Since its FDA approval for the treatment of melanoma in 2015, many groups have investigated Talimogene laherparepvec (T-VEC), a genetically modified strain of the herpes simplex virus type 1 (HSV-1), as a treatment option for other types of cutaneous cancers. Using the approved T-VEC melanoma treatment schedule, Egle Ramelyte and colleagues investigated immune responses, safety, and efficacy in 13 patients with various subtypes of primary cutaneous B cell lymphoma (pCBCL). Six patients (46.2%) experienced a clinical complete response, five a partial response, and two patients had disease progression. Two of three patients experienced a reduction in uninjected lesions, demonstrating both local and systemic anti-tumor efficacy of T-VEC, similar to what has been seen in melanoma. Contrary to what has been reported in melanoma, however, viral transcripts were present in both malignant and non-malignant cells. Serial fine needle aspirates (FNA) were taken post-injection in three patients and analyzed via single-cell RNA-sequencing, with immune cell profiles determined by reference-based annotation technology.

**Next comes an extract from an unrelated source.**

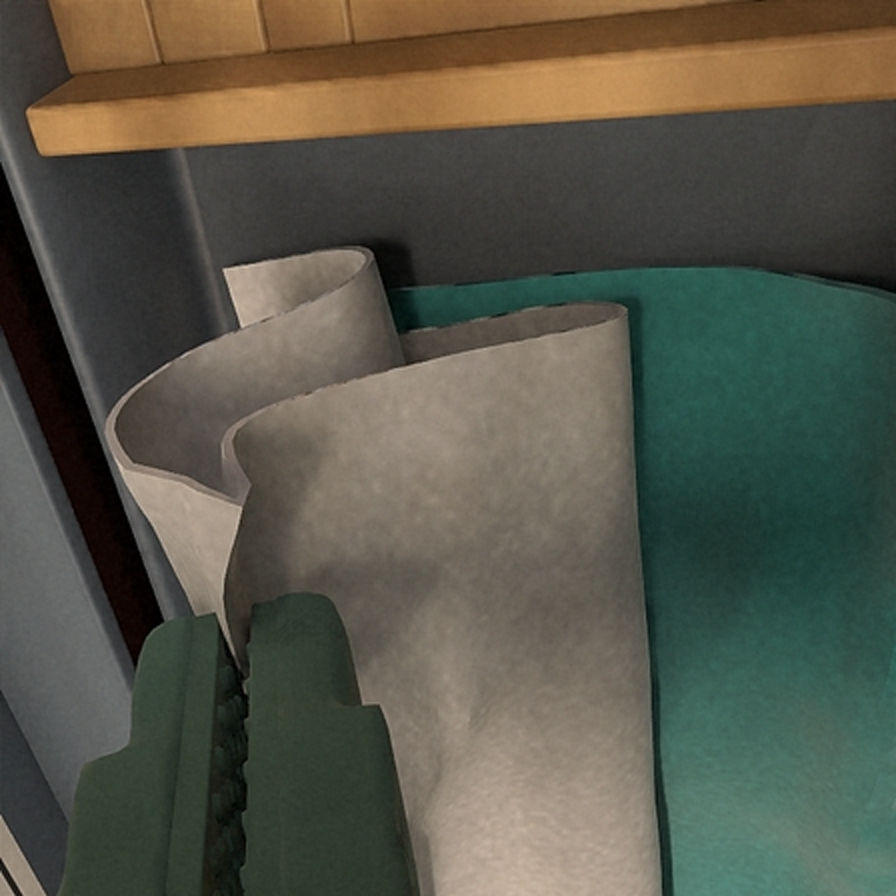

Overall, the malignant B cell populations in both injected and uninjected lesions decreased as quickly as one day post-injection. Also, one day after injection, a 25-fold increase in NK cell-associated transcripts was seen, with cytotoxic and FASL gene expression pathways upregulated. An increase in dendritic cells, monocytes, CD8⁺ T cells (in injected lesions), CD4⁺ T cells (in uninjected lesion), and a decrease in Tregs was also observed. Additional noteworthy gene expression changes include an upregulation in interferon alpha/beta and a downregulation in PD-1 signaling. Altogether, this study demonstrates the anti-tumor activity and immunogenicity of T-VEC in pCBCLs, also showing a marked difference in the specificity of T-VEC infection compared to melanoma lesions, warranting additional clinical and mechanistic studies for the use of T-VEC in treating nonmelanoma skin cancers.

Why I like this paper: This paper utilized a serial biopsy of both injected and uninjected lesions, which resulted in a much better understanding of both the qualitative and quantitative impact of local T-VEC treatment. The data suggest that immune changes within the tumor microenvironment are especially rapid at the injection site and are somewhat different at uninjected tumors. The work also highlights that different tumors may elicit distinct immune responses and provides an example of how to integrate biomarker analyses into clinical trials of oncolytic virus therapy.